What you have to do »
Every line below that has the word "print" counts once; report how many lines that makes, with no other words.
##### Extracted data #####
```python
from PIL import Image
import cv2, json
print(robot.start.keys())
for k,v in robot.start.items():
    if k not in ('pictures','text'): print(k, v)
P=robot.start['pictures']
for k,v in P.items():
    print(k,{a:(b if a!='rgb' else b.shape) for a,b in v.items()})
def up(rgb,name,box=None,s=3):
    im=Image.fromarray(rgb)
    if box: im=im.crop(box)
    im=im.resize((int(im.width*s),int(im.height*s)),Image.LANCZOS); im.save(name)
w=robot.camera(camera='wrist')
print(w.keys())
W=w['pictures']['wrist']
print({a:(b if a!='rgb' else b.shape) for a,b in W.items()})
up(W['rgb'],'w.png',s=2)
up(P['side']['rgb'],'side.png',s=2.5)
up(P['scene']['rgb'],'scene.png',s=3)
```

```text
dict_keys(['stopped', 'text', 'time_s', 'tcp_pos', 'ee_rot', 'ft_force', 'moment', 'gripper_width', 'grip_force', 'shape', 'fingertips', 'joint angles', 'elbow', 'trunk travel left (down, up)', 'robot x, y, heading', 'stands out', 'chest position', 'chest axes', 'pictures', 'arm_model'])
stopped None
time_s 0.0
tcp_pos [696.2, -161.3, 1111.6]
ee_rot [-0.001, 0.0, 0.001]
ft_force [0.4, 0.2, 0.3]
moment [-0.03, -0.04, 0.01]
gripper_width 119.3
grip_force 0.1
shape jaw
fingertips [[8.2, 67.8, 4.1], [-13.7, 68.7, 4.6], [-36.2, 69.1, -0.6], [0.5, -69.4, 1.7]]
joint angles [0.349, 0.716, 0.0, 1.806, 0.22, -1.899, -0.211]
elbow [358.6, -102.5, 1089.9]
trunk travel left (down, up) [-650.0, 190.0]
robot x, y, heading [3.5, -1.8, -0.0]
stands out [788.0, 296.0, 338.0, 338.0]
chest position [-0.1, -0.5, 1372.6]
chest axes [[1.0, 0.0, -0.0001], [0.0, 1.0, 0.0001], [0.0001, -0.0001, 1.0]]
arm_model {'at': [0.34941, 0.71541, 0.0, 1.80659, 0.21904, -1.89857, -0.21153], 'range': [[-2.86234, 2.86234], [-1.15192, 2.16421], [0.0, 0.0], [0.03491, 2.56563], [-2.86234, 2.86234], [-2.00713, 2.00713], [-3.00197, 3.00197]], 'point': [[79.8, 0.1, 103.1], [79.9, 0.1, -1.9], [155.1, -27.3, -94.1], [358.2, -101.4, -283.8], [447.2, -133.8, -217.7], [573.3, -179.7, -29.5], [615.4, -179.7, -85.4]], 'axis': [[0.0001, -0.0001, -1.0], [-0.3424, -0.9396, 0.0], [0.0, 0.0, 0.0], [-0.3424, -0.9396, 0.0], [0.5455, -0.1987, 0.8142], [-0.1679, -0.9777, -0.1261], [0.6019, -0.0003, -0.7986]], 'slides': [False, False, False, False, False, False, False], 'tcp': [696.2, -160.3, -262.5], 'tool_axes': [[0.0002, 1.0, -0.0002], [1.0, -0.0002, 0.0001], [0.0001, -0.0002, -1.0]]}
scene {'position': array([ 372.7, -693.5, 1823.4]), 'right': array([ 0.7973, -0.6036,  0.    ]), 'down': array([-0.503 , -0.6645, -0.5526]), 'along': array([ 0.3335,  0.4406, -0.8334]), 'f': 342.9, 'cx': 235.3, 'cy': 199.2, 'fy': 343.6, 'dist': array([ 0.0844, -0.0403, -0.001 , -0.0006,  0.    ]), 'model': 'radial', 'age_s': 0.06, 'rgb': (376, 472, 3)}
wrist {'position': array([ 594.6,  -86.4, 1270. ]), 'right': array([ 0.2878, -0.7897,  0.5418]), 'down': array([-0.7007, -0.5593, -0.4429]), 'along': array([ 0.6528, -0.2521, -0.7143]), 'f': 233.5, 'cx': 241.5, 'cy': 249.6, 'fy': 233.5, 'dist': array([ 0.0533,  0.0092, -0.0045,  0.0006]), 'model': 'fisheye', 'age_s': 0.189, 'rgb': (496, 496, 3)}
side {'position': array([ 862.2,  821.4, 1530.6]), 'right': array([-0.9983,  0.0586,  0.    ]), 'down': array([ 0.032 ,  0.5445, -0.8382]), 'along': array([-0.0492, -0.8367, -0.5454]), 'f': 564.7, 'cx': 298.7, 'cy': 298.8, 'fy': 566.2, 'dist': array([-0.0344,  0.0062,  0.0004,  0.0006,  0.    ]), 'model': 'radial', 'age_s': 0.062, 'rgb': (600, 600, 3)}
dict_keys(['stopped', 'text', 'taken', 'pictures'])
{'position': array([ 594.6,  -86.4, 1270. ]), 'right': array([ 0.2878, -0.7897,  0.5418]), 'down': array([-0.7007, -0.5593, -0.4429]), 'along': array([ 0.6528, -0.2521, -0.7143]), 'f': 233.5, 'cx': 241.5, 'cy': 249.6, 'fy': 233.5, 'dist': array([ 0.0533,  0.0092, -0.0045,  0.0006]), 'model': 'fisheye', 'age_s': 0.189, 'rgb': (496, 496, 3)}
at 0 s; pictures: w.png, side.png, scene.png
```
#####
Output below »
5